Work in progress

October 9th, 2017

Just a couple of things I’m working on at the moment.  First a view of the North Shore from Burrard Inlet.   Don’t mind my trying out my paint colours on all sides.  Lots more painting to do, some more interesting clouds, and a mini-lighthouse on stilts to be added in the foreground.

North Shore in progress

Below, the beginnings of a school of herring.  I started by pouring on blue paint, then while it was still wet I poured on white silk paint (also known as medium) and let it run down, making white stripes.  As the paint dries it continues to blend so you get an effect of light penetrating the water from above.  Now it’s a case of “just add fish.”

Fish in progress

Soft Rock

August 28th, 2017

Soft Rock original

4.875 x 7 inches, hand stitching and free motion machine embroidery on hand-painted silk. A view from the seawall near English Bay in Vancouver.

I took a few photos of the work in progress. Below, here’s the sky all painted, with some dark green underpainting of the distant trees. Underpainting is to prevent any unpainted white silk from showing between stitches, and also to give me a rough idea of where to stitch in the first place.
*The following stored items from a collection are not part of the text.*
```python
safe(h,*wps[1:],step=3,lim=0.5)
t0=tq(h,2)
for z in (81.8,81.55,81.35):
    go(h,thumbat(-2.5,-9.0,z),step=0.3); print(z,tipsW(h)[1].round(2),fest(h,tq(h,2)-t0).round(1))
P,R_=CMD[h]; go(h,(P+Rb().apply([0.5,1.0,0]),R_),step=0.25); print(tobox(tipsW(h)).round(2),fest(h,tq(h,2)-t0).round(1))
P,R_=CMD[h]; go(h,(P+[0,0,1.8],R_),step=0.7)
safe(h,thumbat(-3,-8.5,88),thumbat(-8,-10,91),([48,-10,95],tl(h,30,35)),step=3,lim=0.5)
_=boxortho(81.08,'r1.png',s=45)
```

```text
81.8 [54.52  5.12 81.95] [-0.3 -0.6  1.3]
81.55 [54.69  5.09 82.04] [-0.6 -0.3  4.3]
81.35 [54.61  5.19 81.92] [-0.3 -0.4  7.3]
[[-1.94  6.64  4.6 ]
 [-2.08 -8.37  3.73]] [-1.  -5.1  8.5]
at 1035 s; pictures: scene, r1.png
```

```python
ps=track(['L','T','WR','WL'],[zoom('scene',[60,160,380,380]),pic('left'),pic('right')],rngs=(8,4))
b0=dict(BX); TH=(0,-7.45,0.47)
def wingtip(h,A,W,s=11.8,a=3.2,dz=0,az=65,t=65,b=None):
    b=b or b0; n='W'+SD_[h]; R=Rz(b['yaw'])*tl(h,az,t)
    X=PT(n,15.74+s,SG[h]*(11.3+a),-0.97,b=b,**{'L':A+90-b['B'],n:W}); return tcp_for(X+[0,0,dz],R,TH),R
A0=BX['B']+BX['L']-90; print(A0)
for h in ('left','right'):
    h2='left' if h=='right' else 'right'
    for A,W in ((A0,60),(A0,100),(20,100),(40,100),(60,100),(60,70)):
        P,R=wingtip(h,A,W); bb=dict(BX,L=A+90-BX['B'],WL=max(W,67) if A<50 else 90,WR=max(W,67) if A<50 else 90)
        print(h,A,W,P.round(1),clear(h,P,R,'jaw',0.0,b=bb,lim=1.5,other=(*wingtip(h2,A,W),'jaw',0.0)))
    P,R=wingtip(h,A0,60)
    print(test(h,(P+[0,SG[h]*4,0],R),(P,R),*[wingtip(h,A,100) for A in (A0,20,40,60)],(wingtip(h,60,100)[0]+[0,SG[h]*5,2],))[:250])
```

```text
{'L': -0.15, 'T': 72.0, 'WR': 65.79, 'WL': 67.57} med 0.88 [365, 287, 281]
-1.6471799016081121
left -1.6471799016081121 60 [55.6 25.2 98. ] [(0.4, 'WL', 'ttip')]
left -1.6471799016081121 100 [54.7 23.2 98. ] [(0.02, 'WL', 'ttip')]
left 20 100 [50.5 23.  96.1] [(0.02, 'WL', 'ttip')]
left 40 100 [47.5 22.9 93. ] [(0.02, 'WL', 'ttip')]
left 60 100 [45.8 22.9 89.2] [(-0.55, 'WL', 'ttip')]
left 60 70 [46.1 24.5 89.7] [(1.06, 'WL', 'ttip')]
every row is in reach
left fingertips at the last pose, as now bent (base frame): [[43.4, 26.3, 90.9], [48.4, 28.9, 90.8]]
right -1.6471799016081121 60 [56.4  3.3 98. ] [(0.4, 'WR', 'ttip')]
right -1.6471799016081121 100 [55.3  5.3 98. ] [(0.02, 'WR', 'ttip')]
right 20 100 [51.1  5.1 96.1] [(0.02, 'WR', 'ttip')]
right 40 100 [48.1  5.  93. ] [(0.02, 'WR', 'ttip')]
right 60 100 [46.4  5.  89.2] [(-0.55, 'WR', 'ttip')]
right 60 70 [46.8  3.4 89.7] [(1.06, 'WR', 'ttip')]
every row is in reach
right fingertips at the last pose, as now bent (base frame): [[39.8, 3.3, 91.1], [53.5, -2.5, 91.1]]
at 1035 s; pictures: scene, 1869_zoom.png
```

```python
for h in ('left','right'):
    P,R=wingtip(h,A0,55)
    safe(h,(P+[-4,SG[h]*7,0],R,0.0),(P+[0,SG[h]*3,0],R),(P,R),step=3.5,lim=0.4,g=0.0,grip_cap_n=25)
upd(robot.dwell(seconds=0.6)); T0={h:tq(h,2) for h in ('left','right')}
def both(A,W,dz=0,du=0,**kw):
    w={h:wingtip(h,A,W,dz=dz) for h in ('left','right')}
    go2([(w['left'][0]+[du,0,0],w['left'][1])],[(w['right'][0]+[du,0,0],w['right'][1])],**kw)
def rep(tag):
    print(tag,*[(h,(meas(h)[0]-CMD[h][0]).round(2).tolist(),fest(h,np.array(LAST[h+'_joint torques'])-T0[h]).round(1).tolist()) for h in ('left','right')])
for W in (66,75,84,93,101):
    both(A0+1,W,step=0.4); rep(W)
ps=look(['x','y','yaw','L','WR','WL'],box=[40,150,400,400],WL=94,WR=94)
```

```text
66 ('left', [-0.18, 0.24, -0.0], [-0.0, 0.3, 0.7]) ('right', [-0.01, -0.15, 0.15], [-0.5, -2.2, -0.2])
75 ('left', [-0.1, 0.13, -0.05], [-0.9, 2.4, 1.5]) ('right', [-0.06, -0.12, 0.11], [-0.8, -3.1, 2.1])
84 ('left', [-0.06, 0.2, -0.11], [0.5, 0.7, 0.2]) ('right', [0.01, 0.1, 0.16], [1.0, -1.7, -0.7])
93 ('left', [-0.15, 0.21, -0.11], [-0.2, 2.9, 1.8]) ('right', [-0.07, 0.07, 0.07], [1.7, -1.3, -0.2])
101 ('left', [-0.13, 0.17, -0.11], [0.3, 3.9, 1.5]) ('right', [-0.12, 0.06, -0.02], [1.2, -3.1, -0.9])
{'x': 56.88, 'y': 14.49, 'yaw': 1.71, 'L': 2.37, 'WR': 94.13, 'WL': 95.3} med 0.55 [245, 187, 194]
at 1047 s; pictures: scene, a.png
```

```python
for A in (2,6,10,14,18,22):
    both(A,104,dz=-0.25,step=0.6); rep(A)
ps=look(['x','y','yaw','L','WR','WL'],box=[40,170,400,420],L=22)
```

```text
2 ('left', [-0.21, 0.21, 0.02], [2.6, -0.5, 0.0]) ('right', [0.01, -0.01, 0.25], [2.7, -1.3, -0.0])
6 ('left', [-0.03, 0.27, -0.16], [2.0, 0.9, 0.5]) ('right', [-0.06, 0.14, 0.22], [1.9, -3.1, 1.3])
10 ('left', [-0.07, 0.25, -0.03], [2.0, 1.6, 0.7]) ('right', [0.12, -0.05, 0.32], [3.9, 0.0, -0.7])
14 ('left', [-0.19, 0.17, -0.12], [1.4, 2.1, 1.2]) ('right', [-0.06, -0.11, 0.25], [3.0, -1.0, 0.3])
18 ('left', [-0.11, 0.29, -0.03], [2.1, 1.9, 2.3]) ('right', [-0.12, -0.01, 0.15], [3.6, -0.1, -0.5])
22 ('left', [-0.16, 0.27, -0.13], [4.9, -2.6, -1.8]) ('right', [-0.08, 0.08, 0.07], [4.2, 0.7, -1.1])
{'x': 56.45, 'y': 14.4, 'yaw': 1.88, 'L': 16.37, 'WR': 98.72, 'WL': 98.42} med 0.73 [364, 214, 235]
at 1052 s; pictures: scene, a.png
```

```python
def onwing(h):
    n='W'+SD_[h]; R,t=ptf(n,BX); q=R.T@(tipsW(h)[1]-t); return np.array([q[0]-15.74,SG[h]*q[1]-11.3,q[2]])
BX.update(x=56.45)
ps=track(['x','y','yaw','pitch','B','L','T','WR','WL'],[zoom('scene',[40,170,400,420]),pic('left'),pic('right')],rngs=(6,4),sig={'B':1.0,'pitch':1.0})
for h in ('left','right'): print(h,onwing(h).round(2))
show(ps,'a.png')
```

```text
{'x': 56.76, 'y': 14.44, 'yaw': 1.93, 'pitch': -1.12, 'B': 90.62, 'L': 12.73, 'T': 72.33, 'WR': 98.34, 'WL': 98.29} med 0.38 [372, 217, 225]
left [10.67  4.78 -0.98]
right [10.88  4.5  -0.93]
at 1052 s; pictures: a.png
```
I’ve already begun embroidering some of the trees here…not enough patience to wait till the water was painted! And I’ve started to underpaint some gray-brown for the rocks. Before I start sewing on any area, I make sure to seal the paint using an iron.

In progress - underpainting and stitched trees

On the picture below, the water is more painted. I left bare patches where the white surf was going to be. I’ve also started some free motion machine embroidery of the rocks. However, some time after this picture was taken, my sewing machine broke. I mean, froze up completely. I wasn’t able to fix it myself and I’m reluctant to get it repaired by a professional or buy a new one since I mostly do hand embroidery these days anyway, so I decided to complete the picture by hand.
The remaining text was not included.